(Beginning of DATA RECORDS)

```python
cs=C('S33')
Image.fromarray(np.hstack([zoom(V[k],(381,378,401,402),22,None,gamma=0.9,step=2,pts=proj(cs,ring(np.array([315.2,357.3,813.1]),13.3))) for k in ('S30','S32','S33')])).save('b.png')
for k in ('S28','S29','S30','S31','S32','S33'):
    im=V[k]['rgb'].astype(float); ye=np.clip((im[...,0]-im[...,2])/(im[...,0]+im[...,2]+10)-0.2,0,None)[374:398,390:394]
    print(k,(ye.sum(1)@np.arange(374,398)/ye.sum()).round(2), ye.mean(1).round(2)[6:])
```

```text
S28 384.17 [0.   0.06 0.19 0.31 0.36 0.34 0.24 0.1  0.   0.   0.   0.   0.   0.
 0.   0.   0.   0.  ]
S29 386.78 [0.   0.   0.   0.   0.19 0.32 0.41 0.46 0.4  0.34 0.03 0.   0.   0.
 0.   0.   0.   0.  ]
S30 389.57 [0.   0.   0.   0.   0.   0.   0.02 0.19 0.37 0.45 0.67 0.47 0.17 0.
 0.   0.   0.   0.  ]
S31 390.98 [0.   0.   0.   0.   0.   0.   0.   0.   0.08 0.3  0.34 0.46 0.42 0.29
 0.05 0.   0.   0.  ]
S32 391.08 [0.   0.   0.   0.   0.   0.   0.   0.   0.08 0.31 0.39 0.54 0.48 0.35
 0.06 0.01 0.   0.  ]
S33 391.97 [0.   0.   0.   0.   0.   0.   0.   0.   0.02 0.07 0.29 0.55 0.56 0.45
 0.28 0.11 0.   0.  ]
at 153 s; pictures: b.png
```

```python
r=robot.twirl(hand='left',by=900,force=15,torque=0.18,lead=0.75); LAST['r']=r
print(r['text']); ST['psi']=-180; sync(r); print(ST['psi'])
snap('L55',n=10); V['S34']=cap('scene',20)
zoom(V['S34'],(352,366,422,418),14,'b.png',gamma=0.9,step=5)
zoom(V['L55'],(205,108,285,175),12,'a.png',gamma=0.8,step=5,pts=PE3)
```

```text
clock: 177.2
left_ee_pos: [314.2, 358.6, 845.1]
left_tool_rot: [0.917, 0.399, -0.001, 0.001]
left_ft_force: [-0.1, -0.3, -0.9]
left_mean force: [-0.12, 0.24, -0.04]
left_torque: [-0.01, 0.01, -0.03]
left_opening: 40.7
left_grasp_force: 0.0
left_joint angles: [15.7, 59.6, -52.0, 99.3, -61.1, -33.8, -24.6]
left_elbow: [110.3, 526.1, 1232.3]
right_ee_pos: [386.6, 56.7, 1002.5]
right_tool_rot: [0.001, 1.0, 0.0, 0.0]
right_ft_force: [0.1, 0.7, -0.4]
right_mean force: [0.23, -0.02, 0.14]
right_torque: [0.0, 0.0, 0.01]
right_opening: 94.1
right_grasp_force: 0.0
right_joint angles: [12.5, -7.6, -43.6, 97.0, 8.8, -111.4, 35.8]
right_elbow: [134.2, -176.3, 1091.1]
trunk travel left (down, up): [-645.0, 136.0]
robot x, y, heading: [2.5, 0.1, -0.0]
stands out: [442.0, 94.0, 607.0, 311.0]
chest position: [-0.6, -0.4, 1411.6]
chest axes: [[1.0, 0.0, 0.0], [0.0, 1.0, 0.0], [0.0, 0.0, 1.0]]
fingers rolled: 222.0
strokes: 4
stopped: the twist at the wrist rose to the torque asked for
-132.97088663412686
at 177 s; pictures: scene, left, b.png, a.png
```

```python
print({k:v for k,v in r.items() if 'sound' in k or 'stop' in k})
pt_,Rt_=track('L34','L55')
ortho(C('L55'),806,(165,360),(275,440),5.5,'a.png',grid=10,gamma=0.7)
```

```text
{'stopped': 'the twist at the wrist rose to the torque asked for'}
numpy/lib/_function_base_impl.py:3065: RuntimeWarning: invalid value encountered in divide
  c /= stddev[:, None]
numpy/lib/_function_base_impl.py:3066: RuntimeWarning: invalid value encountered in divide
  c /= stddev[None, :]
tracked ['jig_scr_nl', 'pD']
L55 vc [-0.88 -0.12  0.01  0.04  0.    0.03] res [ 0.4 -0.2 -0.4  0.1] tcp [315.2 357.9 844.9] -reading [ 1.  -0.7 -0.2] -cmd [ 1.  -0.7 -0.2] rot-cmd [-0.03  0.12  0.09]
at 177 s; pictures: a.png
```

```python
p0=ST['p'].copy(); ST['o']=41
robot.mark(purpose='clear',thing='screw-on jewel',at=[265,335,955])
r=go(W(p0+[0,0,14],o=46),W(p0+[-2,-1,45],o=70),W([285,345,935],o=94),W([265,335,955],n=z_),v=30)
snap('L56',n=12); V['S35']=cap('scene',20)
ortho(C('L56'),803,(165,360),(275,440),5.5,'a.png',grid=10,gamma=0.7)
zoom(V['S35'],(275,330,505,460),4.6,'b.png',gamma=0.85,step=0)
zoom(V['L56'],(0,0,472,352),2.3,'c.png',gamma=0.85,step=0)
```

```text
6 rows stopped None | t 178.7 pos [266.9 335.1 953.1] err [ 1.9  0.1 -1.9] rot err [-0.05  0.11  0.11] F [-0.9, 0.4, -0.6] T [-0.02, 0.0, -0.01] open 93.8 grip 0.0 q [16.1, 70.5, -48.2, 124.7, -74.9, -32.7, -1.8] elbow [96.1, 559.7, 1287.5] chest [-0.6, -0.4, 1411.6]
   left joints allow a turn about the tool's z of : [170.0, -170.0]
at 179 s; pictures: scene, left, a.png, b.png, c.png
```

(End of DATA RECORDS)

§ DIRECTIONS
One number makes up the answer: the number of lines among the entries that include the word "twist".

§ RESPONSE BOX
2